In recent months America has experienced our nation’s largest military call-up in over a decade. As military deployments end and service members return home, they and their employers alike are confronted with questions that accompany these returns.

In October 1994, Congress passed the Uniformed Services Employment and Reemployment Rights Act (USERRA), Chapter 43 of Title 38, U. S. Code. USERRA prohibits employment discrimination based on military service, articulates the rights, benefits and protections afforded to service members while on military leave and upon return from military leave, and governs the reemployment of service members upon completion of military service. USERRA also provides its own enforcement procedures to ensure compliance.

This article offers an overview of USERRA with helpful tables to assist our service members. It should be noted that some states have enacted laws providing more generous treatment to service members than are mandated under USERRA.

USERRA: Navigating Uncharted Legal WatersUSERRA: Navigating Uncharted Legal Waters

Since the Veteran’s Reemployment Rights Act (VRR) was replaced by USERRA, few courts have decided cases using USERRA. USERRA case decisions seem to be commonly relying on VRR rulings and legislative intent. There are, however, some cases that help navigate USERRA’s uncharted legal waters. Lapine v. Wellesley, 304 F.3d 90 (1st Cir. 2002) offers an analysis of legislative intent and Rogers v. City of San Antonio, Texas, 211 F.Supp.2d 829 (W.D. Tex. 2002) reviews VRR case history and current application of USERRA.

Using an abundance of caution, the court in Rogers, supra on March 24, 2003 issued an Order Granting Motion for Certification Under 28 U.S.C. § 1292(b), 2003 WL 1571550 (W.D. Tex.) allowing the parties to appeal two specific items to the Fifth Circuit Court of Appeals, before proceeding further. On May 2, 2003, the Petition for Permission to Appeal was filed. As of the printing of this article, the application of USERRA by the courts seems to remain unclear.


Employee—Service Members

The terms of USERRA are broad, applying to anyone in the uniformed services, whether voluntary or involuntary, who was employed in any non-temporary position even for only one day prior to being called up.

“Service” in the uniformed services is defined as the performance of duty on a voluntary or involuntary basis in a uniformed service, including active duty, active duty for training, initial active duty for training, inactive duty for training, full-time National Guard duty, absence from work for an examination to determine an individual’s fitness for any of the named types of duty, funeral honors duty performed by National Guard or reserve members, duty performed by intermittent disaster response personnel for the Public Health Service, and approved training to prepare for such service.

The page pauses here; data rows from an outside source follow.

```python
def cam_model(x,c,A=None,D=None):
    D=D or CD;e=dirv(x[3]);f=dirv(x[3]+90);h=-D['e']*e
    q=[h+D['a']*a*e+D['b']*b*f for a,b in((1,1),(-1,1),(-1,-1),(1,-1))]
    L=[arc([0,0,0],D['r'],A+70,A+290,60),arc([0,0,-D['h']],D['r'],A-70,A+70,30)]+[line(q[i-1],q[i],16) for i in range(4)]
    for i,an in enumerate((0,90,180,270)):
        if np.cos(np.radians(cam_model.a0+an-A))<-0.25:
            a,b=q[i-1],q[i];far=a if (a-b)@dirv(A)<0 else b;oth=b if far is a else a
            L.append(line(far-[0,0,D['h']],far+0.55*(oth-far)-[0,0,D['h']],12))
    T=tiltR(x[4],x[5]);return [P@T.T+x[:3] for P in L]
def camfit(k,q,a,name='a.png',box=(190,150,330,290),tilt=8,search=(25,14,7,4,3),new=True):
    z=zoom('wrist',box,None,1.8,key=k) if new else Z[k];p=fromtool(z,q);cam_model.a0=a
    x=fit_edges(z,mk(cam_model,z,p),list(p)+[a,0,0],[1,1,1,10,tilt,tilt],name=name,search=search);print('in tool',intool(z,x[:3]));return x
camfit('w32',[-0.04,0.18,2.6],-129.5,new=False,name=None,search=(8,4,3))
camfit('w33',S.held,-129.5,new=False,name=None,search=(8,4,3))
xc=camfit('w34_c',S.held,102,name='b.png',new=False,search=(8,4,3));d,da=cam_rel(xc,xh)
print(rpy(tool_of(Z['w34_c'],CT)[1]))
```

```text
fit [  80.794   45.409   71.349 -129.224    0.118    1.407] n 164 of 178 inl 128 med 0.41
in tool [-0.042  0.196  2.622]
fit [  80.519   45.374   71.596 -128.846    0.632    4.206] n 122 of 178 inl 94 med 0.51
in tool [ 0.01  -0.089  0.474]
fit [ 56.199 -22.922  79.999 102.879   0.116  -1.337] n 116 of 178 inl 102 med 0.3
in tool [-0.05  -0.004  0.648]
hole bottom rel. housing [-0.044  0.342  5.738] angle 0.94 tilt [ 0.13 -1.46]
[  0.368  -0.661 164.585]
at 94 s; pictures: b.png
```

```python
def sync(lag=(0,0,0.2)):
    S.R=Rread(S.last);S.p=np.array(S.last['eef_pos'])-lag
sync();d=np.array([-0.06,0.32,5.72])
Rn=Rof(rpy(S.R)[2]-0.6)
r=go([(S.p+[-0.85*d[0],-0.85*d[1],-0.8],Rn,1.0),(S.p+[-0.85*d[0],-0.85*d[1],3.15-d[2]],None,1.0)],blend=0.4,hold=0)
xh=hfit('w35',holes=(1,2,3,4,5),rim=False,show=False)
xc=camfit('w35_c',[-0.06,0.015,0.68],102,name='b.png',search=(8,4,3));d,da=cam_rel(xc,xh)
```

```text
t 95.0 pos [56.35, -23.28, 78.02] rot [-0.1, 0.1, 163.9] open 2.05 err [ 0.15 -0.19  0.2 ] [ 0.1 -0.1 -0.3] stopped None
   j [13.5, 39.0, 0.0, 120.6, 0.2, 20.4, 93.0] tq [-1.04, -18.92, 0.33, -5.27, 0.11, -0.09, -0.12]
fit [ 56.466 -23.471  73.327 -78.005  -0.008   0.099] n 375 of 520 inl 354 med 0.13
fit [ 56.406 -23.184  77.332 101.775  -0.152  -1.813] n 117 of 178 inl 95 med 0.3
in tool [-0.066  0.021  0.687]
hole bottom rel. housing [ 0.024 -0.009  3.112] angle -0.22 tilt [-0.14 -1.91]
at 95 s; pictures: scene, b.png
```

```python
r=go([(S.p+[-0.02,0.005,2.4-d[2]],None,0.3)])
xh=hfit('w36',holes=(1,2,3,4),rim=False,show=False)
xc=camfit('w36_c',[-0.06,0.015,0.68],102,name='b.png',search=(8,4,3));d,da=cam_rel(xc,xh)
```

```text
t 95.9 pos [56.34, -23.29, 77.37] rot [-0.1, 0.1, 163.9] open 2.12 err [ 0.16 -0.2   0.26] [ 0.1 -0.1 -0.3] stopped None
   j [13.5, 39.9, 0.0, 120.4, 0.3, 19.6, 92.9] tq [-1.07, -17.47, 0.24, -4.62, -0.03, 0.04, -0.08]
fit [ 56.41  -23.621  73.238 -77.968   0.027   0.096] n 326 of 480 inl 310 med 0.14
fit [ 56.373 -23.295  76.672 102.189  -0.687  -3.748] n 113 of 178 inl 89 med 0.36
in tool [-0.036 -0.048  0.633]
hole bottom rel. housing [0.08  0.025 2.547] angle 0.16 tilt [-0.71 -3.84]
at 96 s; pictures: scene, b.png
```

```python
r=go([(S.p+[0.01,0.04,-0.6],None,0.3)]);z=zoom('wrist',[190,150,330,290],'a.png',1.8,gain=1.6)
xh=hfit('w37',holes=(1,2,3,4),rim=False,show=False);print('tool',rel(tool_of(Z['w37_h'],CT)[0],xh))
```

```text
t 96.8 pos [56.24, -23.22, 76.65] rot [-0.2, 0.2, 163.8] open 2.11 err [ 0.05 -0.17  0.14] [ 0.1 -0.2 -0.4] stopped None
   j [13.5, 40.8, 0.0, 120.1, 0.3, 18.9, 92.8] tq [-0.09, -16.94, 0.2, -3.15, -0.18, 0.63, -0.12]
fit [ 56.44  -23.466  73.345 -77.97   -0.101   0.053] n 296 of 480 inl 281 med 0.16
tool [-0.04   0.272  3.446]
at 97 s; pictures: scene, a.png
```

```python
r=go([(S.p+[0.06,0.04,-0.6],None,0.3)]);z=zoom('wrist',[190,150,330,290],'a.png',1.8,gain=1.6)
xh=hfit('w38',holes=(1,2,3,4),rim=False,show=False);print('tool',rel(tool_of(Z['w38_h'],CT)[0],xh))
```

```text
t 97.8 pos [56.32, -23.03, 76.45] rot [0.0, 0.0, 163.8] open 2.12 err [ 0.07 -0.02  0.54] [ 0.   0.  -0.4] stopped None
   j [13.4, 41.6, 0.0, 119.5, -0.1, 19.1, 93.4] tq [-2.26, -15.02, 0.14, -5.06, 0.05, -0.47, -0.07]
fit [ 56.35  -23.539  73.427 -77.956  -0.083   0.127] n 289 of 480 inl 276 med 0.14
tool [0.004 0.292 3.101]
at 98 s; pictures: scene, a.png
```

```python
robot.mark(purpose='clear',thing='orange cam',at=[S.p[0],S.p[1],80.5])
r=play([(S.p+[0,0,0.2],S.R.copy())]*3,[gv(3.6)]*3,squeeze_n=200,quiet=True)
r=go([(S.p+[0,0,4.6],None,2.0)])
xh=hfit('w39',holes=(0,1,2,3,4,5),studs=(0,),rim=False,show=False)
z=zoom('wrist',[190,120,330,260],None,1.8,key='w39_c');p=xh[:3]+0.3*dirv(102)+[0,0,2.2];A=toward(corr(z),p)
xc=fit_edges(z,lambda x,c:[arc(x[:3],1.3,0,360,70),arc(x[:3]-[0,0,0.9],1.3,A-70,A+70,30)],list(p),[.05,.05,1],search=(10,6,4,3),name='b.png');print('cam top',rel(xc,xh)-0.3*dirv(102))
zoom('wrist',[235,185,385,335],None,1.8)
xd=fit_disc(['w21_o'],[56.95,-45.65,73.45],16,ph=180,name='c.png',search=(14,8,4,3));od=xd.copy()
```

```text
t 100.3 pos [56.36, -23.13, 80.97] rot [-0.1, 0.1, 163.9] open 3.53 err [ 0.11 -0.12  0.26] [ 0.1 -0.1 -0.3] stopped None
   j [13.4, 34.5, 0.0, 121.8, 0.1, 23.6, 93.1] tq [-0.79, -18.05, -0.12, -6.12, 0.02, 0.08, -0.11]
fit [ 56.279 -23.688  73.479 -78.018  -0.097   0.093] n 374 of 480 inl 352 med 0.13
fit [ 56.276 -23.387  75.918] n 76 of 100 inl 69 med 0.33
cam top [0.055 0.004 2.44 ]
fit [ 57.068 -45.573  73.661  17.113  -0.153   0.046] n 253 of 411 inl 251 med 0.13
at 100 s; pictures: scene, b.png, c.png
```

“Uniformed services” consist of the United States Army, Navy, Marine Corps, Air Force, Coast Guard, Army Reserve, Naval Reserve, Marine Corps Reserve, Air Force Reserve, Coast Guard Reserve, Army National Guard, Air National Guard, commissioned corps of the Public Health Service, and any other category of persons designated by the President in time of war or national emergency. Part time, full time and probationary employees are protected under USERRA.

Employers—Public & Private

USERRA applies to all public and private employers and their successors, regardless of size or location in the world. USERRA does not require the employer to be involved in interstate commerce or to employ a minimum number of employees to apply. The employer must grant an employee leave to fulfill his or her military obligations whether the employee’s service is voluntary or involuntary. Employers are prohibited from interfering with the frequency or length of military leave taken by its employees.

Invoking Protected Rights

Procedures by Service Member
A service member is entitled to rights furnished by USERRA provided that the service member meets the criteria outlined in Table 1.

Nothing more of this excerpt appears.